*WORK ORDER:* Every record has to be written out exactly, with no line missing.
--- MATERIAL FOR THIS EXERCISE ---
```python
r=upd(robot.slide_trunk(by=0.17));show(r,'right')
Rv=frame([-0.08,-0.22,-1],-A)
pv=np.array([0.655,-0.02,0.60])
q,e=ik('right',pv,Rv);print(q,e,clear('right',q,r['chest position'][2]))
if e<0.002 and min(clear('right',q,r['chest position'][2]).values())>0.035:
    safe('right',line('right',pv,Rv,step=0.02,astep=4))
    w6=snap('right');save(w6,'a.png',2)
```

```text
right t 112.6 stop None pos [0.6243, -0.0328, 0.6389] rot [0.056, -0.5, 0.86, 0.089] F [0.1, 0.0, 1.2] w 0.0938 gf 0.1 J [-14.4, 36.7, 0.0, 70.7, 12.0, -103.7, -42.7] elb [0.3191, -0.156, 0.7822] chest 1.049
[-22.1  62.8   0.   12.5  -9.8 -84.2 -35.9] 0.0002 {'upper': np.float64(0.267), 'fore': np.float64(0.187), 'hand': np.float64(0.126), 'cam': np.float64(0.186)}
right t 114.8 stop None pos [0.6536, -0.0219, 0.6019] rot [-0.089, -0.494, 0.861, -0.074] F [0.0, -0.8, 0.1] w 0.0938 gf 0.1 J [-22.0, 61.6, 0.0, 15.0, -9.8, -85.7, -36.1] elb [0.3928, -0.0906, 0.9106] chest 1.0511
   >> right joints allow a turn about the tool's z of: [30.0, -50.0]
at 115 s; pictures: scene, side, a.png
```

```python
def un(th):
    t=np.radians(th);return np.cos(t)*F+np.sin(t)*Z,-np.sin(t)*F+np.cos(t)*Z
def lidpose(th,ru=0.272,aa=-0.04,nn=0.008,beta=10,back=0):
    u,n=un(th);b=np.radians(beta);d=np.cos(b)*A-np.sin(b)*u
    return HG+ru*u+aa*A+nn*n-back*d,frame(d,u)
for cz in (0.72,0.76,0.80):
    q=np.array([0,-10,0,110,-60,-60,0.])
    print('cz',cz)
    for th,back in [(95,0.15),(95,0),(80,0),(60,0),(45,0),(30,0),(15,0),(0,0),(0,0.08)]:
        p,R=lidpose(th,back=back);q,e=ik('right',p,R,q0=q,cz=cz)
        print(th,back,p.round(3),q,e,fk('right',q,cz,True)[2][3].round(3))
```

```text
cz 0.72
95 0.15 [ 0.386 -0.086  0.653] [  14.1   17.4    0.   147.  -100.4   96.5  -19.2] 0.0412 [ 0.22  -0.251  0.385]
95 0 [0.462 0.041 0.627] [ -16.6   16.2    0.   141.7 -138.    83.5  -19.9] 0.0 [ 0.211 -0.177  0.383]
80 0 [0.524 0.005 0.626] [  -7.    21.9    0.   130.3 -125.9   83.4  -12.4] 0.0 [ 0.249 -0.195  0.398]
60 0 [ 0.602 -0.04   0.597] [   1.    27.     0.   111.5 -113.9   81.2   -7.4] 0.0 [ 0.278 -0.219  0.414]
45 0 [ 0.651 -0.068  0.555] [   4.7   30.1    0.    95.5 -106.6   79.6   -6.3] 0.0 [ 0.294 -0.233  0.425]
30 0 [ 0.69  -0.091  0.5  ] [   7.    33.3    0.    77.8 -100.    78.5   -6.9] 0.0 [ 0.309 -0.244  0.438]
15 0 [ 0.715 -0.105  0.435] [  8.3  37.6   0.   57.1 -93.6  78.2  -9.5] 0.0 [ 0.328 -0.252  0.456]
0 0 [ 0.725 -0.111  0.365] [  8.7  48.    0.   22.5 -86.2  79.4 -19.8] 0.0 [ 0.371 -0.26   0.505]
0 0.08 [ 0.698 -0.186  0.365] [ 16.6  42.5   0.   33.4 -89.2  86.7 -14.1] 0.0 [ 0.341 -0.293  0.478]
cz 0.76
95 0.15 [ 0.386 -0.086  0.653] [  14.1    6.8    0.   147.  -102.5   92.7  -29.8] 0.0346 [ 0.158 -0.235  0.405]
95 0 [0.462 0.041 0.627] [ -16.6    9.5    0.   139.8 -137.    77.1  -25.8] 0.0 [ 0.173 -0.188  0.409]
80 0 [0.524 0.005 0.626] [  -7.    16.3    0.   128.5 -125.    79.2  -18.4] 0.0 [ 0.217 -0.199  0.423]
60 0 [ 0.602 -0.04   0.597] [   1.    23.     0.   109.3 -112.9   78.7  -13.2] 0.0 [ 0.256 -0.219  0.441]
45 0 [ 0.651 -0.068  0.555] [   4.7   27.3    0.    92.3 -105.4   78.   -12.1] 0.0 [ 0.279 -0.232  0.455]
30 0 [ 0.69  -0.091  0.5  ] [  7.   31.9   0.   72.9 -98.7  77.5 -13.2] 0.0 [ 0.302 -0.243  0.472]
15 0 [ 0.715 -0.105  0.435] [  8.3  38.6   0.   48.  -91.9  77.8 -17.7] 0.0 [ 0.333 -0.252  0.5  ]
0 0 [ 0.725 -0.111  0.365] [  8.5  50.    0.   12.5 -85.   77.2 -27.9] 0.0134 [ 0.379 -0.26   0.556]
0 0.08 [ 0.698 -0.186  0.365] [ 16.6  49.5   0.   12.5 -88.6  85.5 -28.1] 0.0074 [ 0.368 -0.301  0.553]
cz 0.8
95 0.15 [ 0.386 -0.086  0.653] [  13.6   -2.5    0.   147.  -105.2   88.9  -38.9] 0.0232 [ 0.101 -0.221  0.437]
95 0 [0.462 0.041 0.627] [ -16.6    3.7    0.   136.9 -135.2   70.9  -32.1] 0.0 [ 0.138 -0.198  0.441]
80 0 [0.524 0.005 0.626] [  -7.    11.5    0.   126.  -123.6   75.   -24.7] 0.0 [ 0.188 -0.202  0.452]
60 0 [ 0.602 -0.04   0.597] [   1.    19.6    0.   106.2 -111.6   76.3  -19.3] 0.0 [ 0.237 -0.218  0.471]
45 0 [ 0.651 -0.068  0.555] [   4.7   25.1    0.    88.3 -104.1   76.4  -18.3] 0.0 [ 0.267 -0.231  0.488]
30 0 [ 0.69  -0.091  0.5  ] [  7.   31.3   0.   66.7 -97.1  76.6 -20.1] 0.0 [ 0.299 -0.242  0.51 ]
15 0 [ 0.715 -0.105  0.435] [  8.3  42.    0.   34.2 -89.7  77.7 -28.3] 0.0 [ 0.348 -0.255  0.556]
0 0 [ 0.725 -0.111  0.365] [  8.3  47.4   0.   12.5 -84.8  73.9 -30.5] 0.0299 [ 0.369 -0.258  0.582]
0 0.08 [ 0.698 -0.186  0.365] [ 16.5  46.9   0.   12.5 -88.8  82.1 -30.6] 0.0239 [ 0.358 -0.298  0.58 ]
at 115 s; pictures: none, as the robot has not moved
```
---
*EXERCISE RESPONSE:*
```python
r=upd(robot.slide_trunk(by=0.17));show(r,'right')
Rv=frame([-0.08,-0.22,-1],-A)
pv=np.array([0.655,-0.02,0.60])
q,e=ik('right',pv,Rv);print(q,e,clear('right',q,r['chest position'][2]))
if e<0.002 and min(clear('right',q,r['chest position'][2]).values())>0.035:
    safe('right',line('right',pv,Rv,step=0.02,astep=4))
    w6=snap('right');save(w6,'a.png',2)
```

```text
right t 112.6 stop None pos [0.6243, -0.0328, 0.6389] rot [0.056, -0.5, 0.86, 0.089] F [0.1, 0.0, 1.2] w 0.0938 gf 0.1 J [-14.4, 36.7, 0.0, 70.7, 12.0, -103.7, -42.7] elb [0.3191, -0.156, 0.7822] chest 1.049
[-22.1  62.8   0.   12.5  -9.8 -84.2 -35.9] 0.0002 {'upper': np.float64(0.267), 'fore': np.float64(0.187), 'hand': np.float64(0.126), 'cam': np.float64(0.186)}
right t 114.8 stop None pos [0.6536, -0.0219, 0.6019] rot [-0.089, -0.494, 0.861, -0.074] F [0.0, -0.8, 0.1] w 0.0938 gf 0.1 J [-22.0, 61.6, 0.0, 15.0, -9.8, -85.7, -36.1] elb [0.3928, -0.0906, 0.9106] chest 1.0511
   >> right joints allow a turn about the tool's z of: [30.0, -50.0]
at 115 s; pictures: scene, side, a.png
```

```python
def un(th):
    t=np.radians(th);return np.cos(t)*F+np.sin(t)*Z,-np.sin(t)*F+np.cos(t)*Z
def lidpose(th,ru=0.272,aa=-0.04,nn=0.008,beta=10,back=0):
    u,n=un(th);b=np.radians(beta);d=np.cos(b)*A-np.sin(b)*u
    return HG+ru*u+aa*A+nn*n-back*d,frame(d,u)
for cz in (0.72,0.76,0.80):
    q=np.array([0,-10,0,110,-60,-60,0.])
    print('cz',cz)
    for th,back in [(95,0.15),(95,0),(80,0),(60,0),(45,0),(30,0),(15,0),(0,0),(0,0.08)]:
        p,R=lidpose(th,back=back);q,e=ik('right',p,R,q0=q,cz=cz)
        print(th,back,p.round(3),q,e,fk('right',q,cz,True)[2][3].round(3))
```

```text
cz 0.72
95 0.15 [ 0.386 -0.086  0.653] [  14.1   17.4    0.   147.  -100.4   96.5  -19.2] 0.0412 [ 0.22  -0.251  0.385]
95 0 [0.462 0.041 0.627] [ -16.6   16.2    0.   141.7 -138.    83.5  -19.9] 0.0 [ 0.211 -0.177  0.383]
80 0 [0.524 0.005 0.626] [  -7.    21.9    0.   130.3 -125.9   83.4  -12.4] 0.0 [ 0.249 -0.195  0.398]
60 0 [ 0.602 -0.04   0.597] [   1.    27.     0.   111.5 -113.9   81.2   -7.4] 0.0 [ 0.278 -0.219  0.414]
45 0 [ 0.651 -0.068  0.555] [   4.7   30.1    0.    95.5 -106.6   79.6   -6.3] 0.0 [ 0.294 -0.233  0.425]
30 0 [ 0.69  -0.091  0.5  ] [   7.    33.3    0.    77.8 -100.    78.5   -6.9] 0.0 [ 0.309 -0.244  0.438]
15 0 [ 0.715 -0.105  0.435] [  8.3  37.6   0.   57.1 -93.6  78.2  -9.5] 0.0 [ 0.328 -0.252  0.456]
0 0 [ 0.725 -0.111  0.365] [  8.7  48.    0.   22.5 -86.2  79.4 -19.8] 0.0 [ 0.371 -0.26   0.505]
0 0.08 [ 0.698 -0.186  0.365] [ 16.6  42.5   0.   33.4 -89.2  86.7 -14.1] 0.0 [ 0.341 -0.293  0.478]
cz 0.76
95 0.15 [ 0.386 -0.086  0.653] [  14.1    6.8    0.   147.  -102.5   92.7  -29.8] 0.0346 [ 0.158 -0.235  0.405]
95 0 [0.462 0.041 0.627] [ -16.6    9.5    0.   139.8 -137.    77.1  -25.8] 0.0 [ 0.173 -0.188  0.409]
80 0 [0.524 0.005 0.626] [  -7.    16.3    0.   128.5 -125.    79.2  -18.4] 0.0 [ 0.217 -0.199  0.423]
60 0 [ 0.602 -0.04   0.597] [   1.    23.     0.   109.3 -112.9   78.7  -13.2] 0.0 [ 0.256 -0.219  0.441]
45 0 [ 0.651 -0.068  0.555] [   4.7   27.3    0.    92.3 -105.4   78.   -12.1] 0.0 [ 0.279 -0.232  0.455]
30 0 [ 0.69  -0.091  0.5  ] [  7.   31.9   0.   72.9 -98.7  77.5 -13.2] 0.0 [ 0.302 -0.243  0.472]
15 0 [ 0.715 -0.105  0.435] [  8.3  38.6   0.   48.  -91.9  77.8 -17.7] 0.0 [ 0.333 -0.252  0.5  ]
0 0 [ 0.725 -0.111  0.365] [  8.5  50.    0.   12.5 -85.   77.2 -27.9] 0.0134 [ 0.379 -0.26   0.556]
0 0.08 [ 0.698 -0.186  0.365] [ 16.6  49.5   0.   12.5 -88.6  85.5 -28.1] 0.0074 [ 0.368 -0.301  0.553]
cz 0.8
95 0.15 [ 0.386 -0.086  0.653] [  13.6   -2.5    0.   147.  -105.2   88.9  -38.9] 0.0232 [ 0.101 -0.221  0.437]
95 0 [0.462 0.041 0.627] [ -16.6    3.7    0.   136.9 -135.2   70.9  -32.1] 0.0 [ 0.138 -0.198  0.441]
80 0 [0.524 0.005 0.626] [  -7.    11.5    0.   126.  -123.6   75.   -24.7] 0.0 [ 0.188 -0.202  0.452]
60 0 [ 0.602 -0.04   0.597] [   1.    19.6    0.   106.2 -111.6   76.3  -19.3] 0.0 [ 0.237 -0.218  0.471]
45 0 [ 0.651 -0.068  0.555] [   4.7   25.1    0.    88.3 -104.1   76.4  -18.3] 0.0 [ 0.267 -0.231  0.488]
30 0 [ 0.69  -0.091  0.5  ] [  7.   31.3   0.   66.7 -97.1  76.6 -20.1] 0.0 [ 0.299 -0.242  0.51 ]
15 0 [ 0.715 -0.105  0.435] [  8.3  42.    0.   34.2 -89.7  77.7 -28.3] 0.0 [ 0.348 -0.255  0.556]
0 0 [ 0.725 -0.111  0.365] [  8.3  47.4   0.   12.5 -84.8  73.9 -30.5] 0.0299 [ 0.369 -0.258  0.582]
0 0.08 [ 0.698 -0.186  0.365] [ 16.5  46.9   0.   12.5 -88.8  82.1 -30.6] 0.0239 [ 0.358 -0.298  0.58 ]
at 115 s; pictures: none, as the robot has not moved
```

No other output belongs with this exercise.